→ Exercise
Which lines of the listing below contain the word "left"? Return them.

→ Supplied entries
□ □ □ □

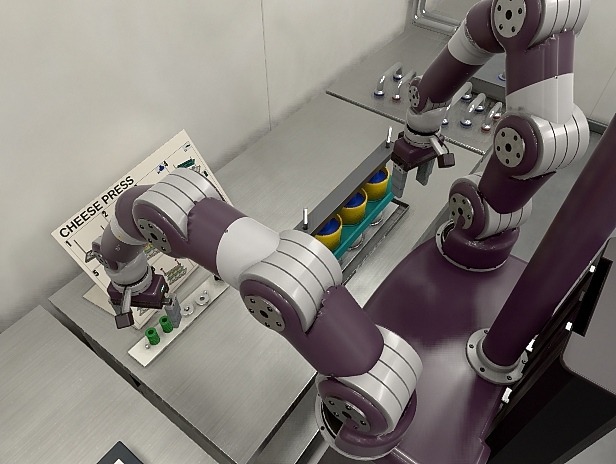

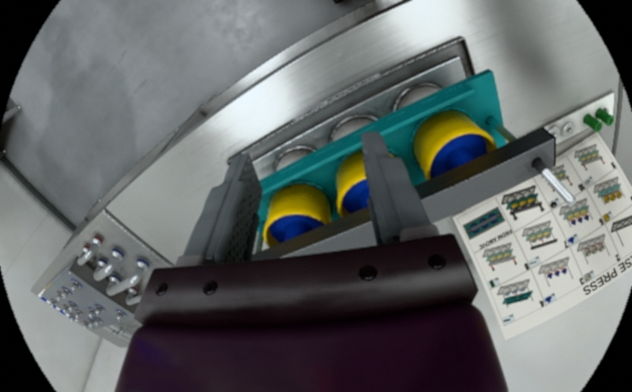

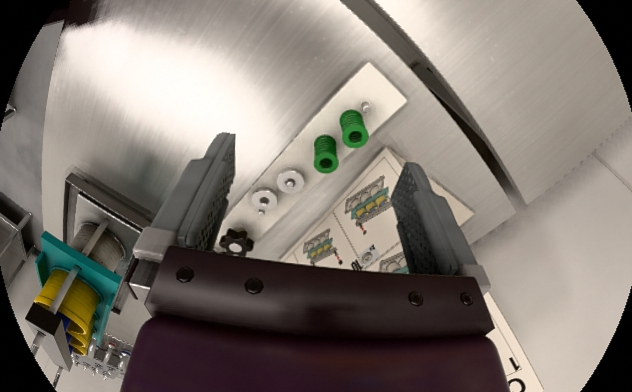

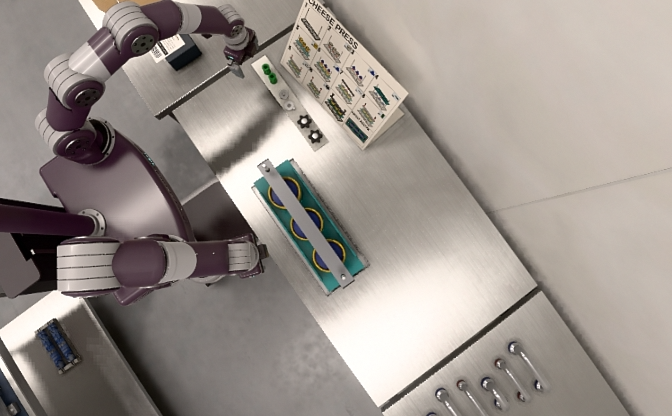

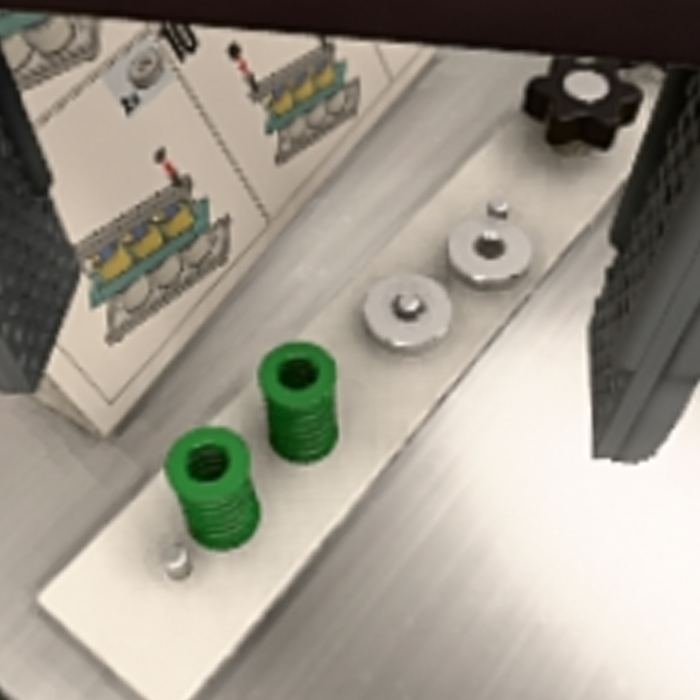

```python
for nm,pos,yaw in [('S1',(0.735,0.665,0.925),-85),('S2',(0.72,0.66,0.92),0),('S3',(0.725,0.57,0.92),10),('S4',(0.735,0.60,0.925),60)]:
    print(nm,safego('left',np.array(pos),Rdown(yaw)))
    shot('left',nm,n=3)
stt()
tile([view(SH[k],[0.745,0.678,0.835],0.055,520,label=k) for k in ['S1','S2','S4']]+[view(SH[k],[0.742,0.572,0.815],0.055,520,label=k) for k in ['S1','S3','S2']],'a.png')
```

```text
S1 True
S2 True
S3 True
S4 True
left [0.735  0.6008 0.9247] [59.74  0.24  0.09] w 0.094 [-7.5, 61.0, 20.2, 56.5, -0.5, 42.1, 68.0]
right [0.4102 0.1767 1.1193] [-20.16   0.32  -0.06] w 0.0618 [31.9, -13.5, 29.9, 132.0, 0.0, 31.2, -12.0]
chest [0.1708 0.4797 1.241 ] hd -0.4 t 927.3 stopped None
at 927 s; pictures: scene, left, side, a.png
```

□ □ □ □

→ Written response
    print(nm,safego('left',np.array(pos),Rdown(yaw)))
    shot('left',nm,n=3)
left [0.735  0.6008 0.9247] [59.74  0.24  0.09] w 0.094 [-7.5, 61.0, 20.2, 56.5, -0.5, 42.1, 68.0]
at 927 s; pictures: scene, left, side, a.png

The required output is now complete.